Maryland native Steve Wantz has spent his entire adult life working with, and for, the public—first in the Baltimore County Fire Department and now as an elected commissioner in Carroll County. In a career spanning more than 45 years, he says the communication skills he honed as a firefighter now help him represent the citizens of his district.
“Communicating is one of the best tools that we have,” he explains. “The fire service gave me that common sense base, because when you pull up to the scene of an incident, what do you do? You put your heads together and say, ‘Okay, here’s what we're going to do. Let’s go.’ That’s how I operate to this day. I think it’s important to be responsive, transparent, and use common sense.”
Thirty years of serving Maryland’s communities through the fire service
Wantz traces his career in the fire service back to 1976 when he joined the Pleasant Valley Community Fire Company in Westminster, Maryland.
After devoting several years as a volunteer, he knew that public safety was his calling. He joined the neighboring Baltimore County Fire Department (BCoFD) in 1982 and spent the next 30 years as a career firefighter. He also worked his way up through the volunteer ranks in his home county, becoming the only person at Pleasant Valley to have served, at various times, as the fire chief, emergency medical services captain, and president. He also spent 12 years as a 9-1-1 dispatcher.
He looks back fondly on his days in the fire service and the bonds that are built among first responders. Ten years after his retirement from BCoFD, he still talks regularly with his “second family.”
“There’s that never-ending communication that occurs when you get involved in public safety. You work side-by-side, and your life depends on one another. And it’s a life that takes on a whole meaning of its own,” he says.
Fire communications: Yesterday and today
When Wantz thinks back to how the fire service shared information when he joined in the late 1970s to how first responders are now sending live video from the scene of a fire, he calls the shift in technology “night and day.”
“I remember when I was operating incidents on the highway, I’d walk up to the law enforcement on scene, and we’d talk face to face,” he recalls. “The advancements that have been made, from radio to computers to broadband, mean it’s now safer to operate on these scenes. We can talk on the radio and phone, share information, and coordinate more effectively with law enforcement and highway crews. We can talk mutual aid across county lines from Maryland to Pennsylvania to Virginia.”
In 2012, Wantz was finishing his last year of service at BCoFD when Congress passed the law establishing the First Responder Network Authority and tasked it with bringing the nationwide public safety broadband network to life. From his decades in public safety, he knew why FirstNet was needed.
“Public safety has to be able to talk with one another, and they’re not going to do that if they don’t have the tools to communicate correctly,” he says. “There's no doubt that what the federal government has accomplished and the law that was put in place to create FirstNet has paid dividends. Technology changes so rapidly.

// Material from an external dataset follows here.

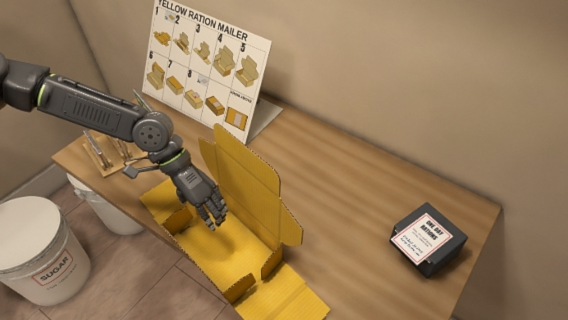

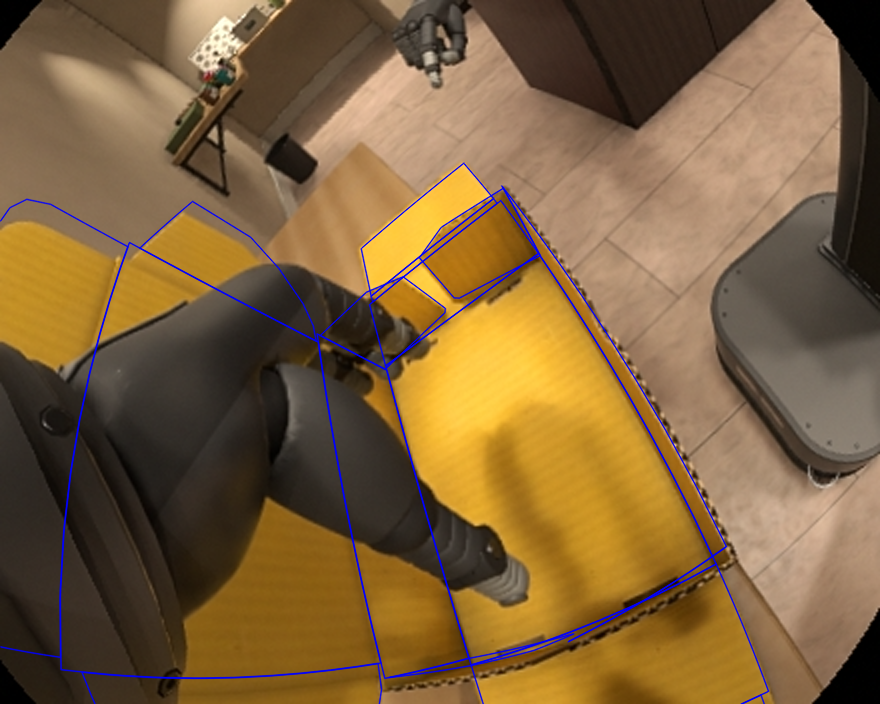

To have the FirstNet Authority stay ahead of that technology and work to provide the best tools and programs to public safety is a great benefit.”
Enhancing public safety in Carroll County
It was Wantz’s success in improving communications and transparency as president of the Carroll County Fire Chief Association that helped him win his first public election in 2014. He says he never had any intention of running for elected office but was persuaded that he could make a difference due to his experience.

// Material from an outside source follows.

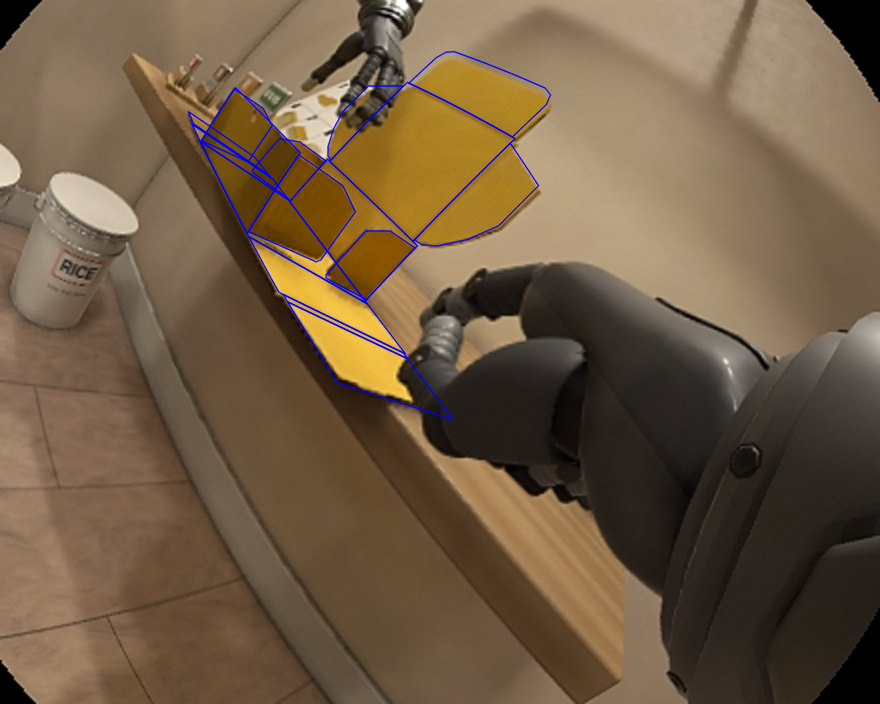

“Communication is key to anything that you're doing—whether it's working for constituents or responding to the scene of an auto accident or a fire,” he explains.
Wantz is proud that Carroll County was the first school system in the state of Maryland to install FirstNet and push-to-talk capabilities on its school buses. The transition replaced bus drivers’ personal cell phones, which are illegal to use while driving and could be unreliable at times. Instead, over FirstNet the county can mass communicate, set up talk groups, and communicate with individual bus drivers or groups. He says he “hears nothing but positives” about the technology that came online in September 2020.
“I applaud the school system for taking the steps to implement this communications platform. Having that ability to be able to reach out to the drivers and give them critical information is priceless,” he says. “We have to do everything we can to protect the future of this country, and that’s our children. We are incredibly fortunate to have technology that helps us do that.”